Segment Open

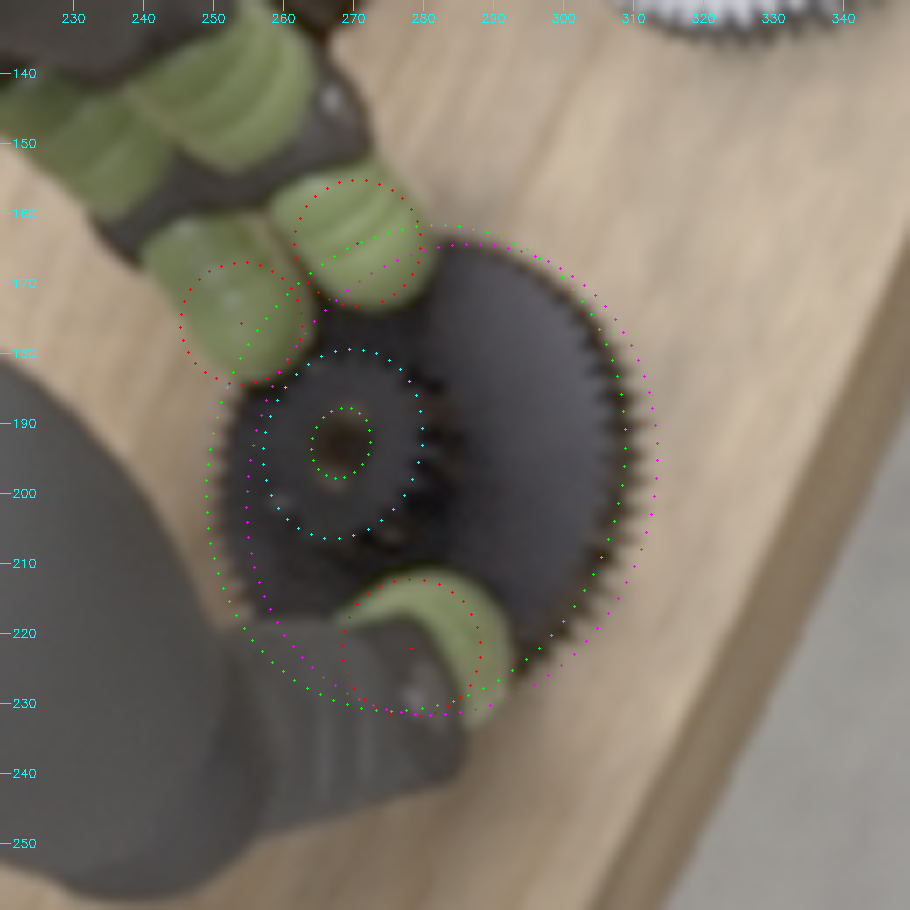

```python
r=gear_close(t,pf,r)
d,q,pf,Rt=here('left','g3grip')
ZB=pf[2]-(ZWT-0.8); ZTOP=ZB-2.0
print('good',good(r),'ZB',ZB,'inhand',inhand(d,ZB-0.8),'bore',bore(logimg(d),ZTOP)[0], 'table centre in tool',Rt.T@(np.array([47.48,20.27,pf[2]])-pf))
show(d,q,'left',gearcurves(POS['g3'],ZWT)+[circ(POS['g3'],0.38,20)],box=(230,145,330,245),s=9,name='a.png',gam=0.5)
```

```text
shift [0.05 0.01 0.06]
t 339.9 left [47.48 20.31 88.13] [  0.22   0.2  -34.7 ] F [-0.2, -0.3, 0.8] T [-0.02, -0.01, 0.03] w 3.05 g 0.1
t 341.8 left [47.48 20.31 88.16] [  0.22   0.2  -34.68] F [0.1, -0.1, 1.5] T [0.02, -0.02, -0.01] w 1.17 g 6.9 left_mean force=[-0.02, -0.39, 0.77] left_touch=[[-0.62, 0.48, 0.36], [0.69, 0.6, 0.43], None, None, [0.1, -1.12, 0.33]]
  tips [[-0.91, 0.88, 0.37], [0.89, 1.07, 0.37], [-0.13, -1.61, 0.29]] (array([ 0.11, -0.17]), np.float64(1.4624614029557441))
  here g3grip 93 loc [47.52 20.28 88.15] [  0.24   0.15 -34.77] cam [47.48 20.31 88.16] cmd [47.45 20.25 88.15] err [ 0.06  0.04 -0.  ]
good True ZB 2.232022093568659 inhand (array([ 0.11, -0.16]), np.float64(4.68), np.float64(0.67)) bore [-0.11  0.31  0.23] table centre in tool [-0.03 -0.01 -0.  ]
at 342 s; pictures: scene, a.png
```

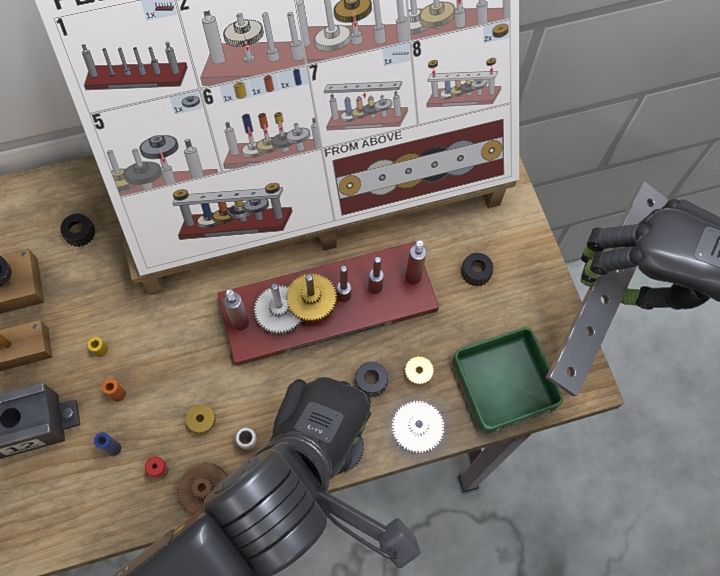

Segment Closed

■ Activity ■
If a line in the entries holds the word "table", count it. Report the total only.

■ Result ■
2